Перчатки с пришитыми пальцами - страница 34

Шрифт
Интервал


Едва не споткнувшись, Стас неуверенно спустился к кафедре. Пока спускался, уловил насмешки, недоверчивый гул, даже вздохи разочарования. Странно, но это его нисколько не задело.

– Вот ты как считаешь, Стас Пермяков, можно ли переливать острому больному его же кровь. Ты понимаешь, пока еще определят группу, пока закажут… А время не терпит, кровопотеря большая… время решает все!

– Как это, – не понял студент, разведя руками, – его же?

В аудитории послышались смешки, покашливания. Но после взмаха руки Гинзбурга воцарилась тишина.
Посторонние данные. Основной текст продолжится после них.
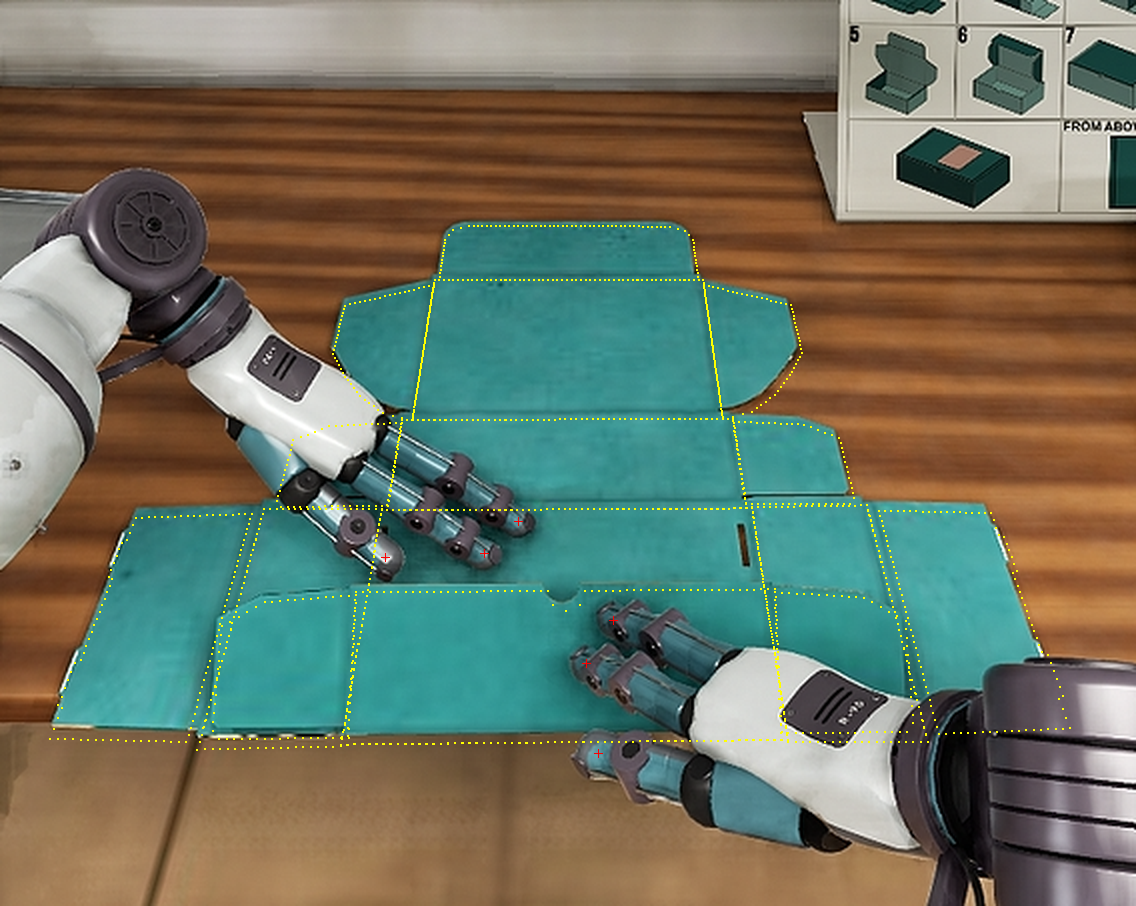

– Ту, что мы собираем в операционной ране. Во время операции… Я понятно объясняю? Твое мнение?

С ним разговаривал сам Гинзбург! Светило медицины, не снится ли ему?! Смысл сказанного до Стаса доходил с трудом, будто он находился под водой, а профессор – на берегу и пытался до него докричаться. Звуки противно множились, деформировались, искажались. В голове стучало: сказать в группе – никто не поверит. Все равно что с Генеральным секретарем ЦК партии за руку поздороваться.

– Ее, наверное, очистить надо, – услышал он как бы со стороны свой голос. – Ну, перед тем, как переливать. Профильтровать, что ли…

– Вот! – профессор, словно ствол маузера времен гражданской войны, направил на него указательный палец. – Пусть не совсем грамотно, но верно говорит, согласитесь! Очистить и снова капать! Реинфузия, коллеги! И еще раз – реинфузия! Садись, Пермяков, считай, первый теоретический экзамен ты выдержал.

Как вернулся на место, он не помнил. Хирурги продолжали спорить, словно и не было перед ними только что смущенного студента. Стас же трясся, как в ознобе, и никак не мог отделаться от галлюцинации: направленный в него маузер профессора готов был выстрелить, но не выстрелил почему-то.

В тот же день после занятий он надолго засел в читальном зале медицинской библиотеки, в отдельную тетрадь выписал все термины, которые услышал утром на линейке. А рядом – их значение.

Когда еще у них будут клинические дисциплины! Сколько он успеет узнать важного и нужного за это время! Не стоит его терять впустую.

Но, странное дело: многие термины почему-то казались ему знакомыми. Словно он встречал их где-то, когда-то. Может, в другой жизни. Как поет Высоцкий: «Хорошую религию придумали индусы, что мы, отдав концы, не умираем насовсем!» Так и в Стасе будто кто-то жил из предыдущих родственников, не умерев до конца. И этот кто-то при жизни был как минимум хорошим доктором, а как максимум – классным хирургом.